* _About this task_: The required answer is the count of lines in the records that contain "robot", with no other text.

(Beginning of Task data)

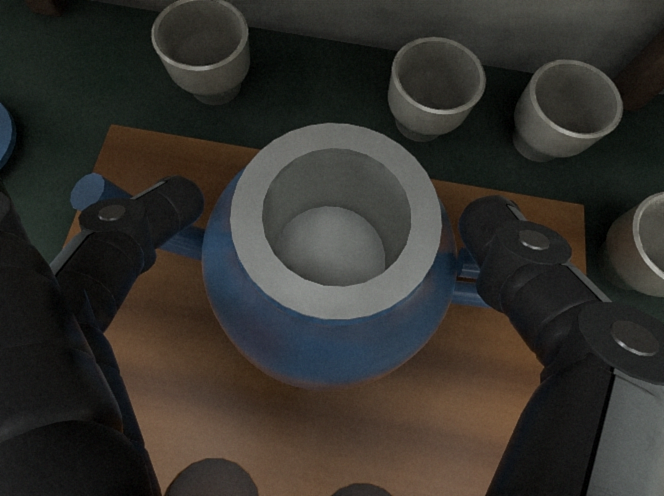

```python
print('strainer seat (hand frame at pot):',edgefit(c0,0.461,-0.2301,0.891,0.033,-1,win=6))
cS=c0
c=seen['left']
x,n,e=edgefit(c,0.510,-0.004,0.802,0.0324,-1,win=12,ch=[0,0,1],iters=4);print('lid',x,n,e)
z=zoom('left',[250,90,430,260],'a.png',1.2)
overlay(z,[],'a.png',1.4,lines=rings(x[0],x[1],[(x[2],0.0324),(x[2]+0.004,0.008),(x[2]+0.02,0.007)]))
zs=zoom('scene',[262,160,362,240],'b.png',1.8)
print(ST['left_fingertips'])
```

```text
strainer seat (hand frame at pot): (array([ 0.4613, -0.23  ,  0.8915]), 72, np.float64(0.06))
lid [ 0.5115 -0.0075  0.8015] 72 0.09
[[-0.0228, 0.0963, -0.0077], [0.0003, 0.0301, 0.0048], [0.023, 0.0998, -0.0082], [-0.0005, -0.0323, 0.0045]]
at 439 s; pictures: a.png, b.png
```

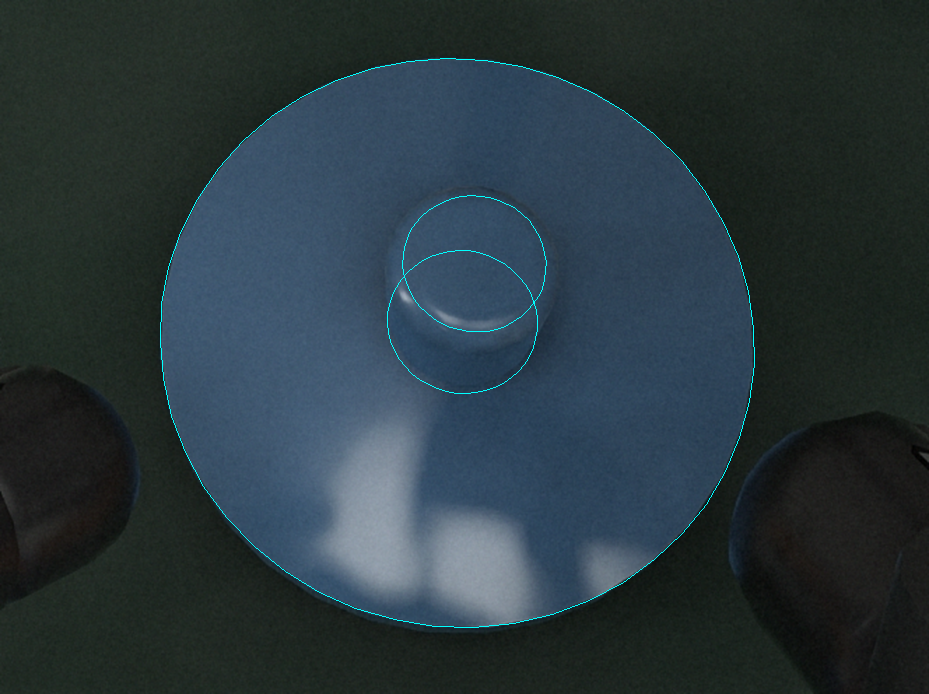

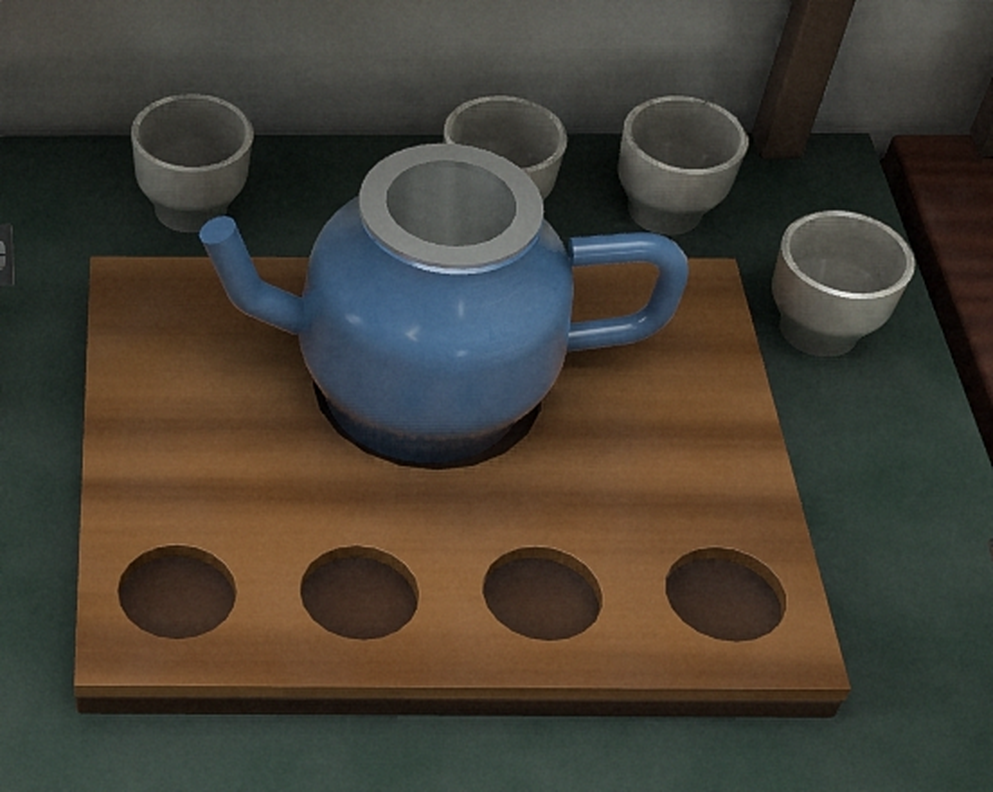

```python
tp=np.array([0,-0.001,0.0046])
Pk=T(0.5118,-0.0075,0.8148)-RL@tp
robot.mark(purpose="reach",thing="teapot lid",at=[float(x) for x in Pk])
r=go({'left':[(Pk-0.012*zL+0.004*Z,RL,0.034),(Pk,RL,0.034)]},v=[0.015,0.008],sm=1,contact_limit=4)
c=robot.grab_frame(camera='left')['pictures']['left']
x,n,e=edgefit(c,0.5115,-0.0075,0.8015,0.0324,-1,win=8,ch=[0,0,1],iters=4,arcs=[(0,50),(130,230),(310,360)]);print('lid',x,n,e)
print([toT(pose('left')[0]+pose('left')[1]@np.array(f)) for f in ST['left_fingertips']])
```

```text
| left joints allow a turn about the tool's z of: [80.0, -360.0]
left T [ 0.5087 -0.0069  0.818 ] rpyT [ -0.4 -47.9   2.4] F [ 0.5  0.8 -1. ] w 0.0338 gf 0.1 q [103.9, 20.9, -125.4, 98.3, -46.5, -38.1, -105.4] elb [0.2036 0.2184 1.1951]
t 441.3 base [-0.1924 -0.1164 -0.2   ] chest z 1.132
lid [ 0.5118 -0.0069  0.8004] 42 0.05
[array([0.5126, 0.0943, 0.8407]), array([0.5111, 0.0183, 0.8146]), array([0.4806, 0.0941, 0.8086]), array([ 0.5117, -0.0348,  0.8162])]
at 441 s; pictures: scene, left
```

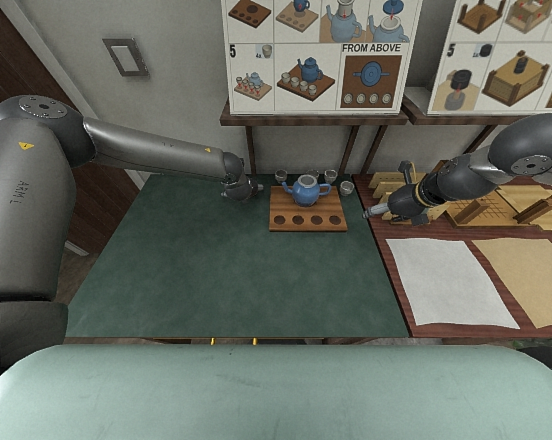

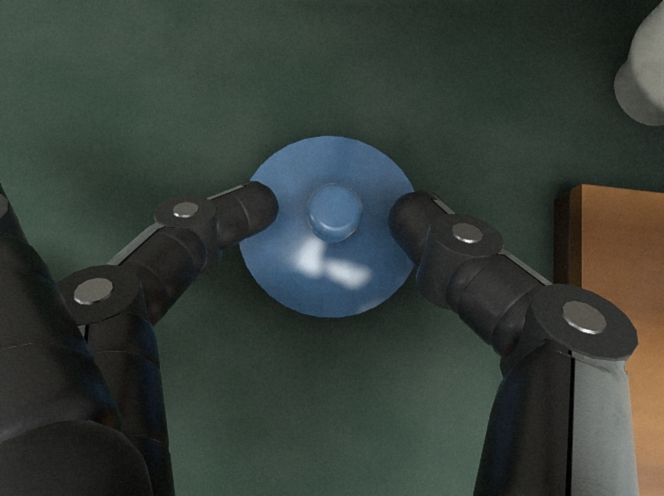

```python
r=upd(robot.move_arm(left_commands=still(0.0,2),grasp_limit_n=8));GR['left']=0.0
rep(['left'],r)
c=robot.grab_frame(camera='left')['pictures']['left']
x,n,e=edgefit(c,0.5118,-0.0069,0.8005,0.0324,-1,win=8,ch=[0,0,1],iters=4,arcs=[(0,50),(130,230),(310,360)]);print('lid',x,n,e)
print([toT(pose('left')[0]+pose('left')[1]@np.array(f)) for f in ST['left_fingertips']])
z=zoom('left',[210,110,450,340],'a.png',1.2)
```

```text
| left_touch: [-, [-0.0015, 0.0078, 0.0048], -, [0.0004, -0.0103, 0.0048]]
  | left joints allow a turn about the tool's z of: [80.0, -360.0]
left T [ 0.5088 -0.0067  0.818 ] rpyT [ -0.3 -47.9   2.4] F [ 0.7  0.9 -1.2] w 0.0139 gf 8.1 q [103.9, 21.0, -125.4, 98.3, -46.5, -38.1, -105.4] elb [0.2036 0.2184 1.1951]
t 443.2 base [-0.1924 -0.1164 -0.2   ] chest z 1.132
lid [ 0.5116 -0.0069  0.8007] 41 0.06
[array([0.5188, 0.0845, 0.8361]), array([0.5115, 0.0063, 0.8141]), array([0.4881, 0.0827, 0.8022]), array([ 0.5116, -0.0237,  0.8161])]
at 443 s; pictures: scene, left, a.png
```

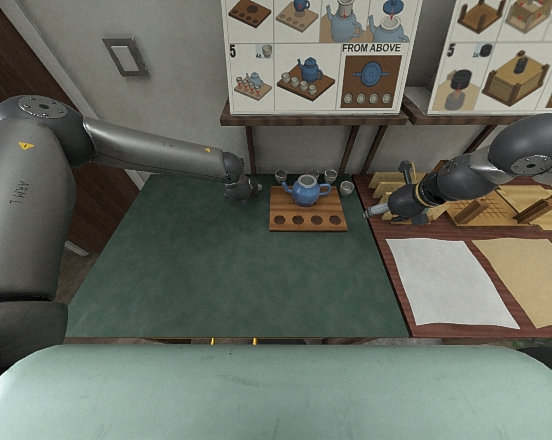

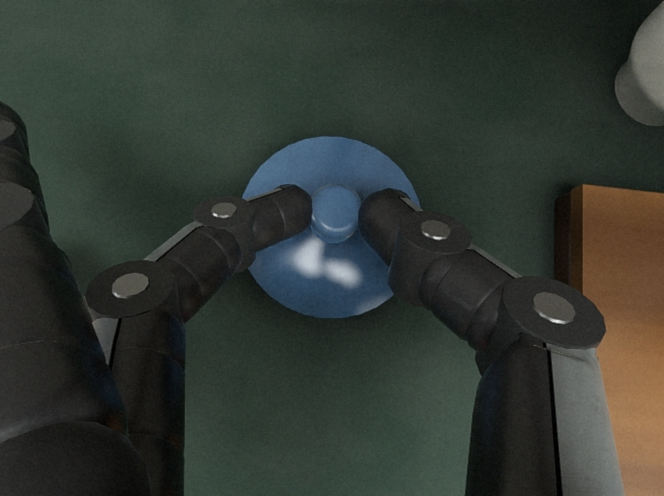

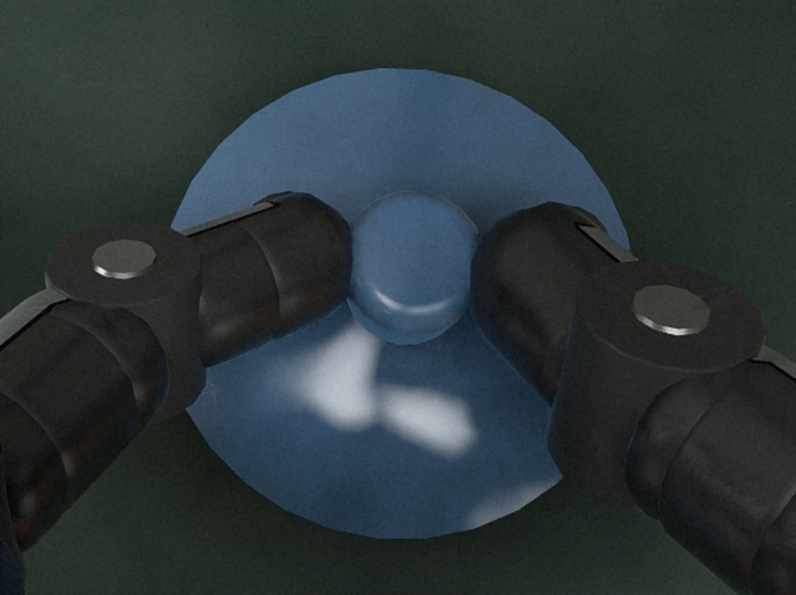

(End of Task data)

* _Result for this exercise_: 4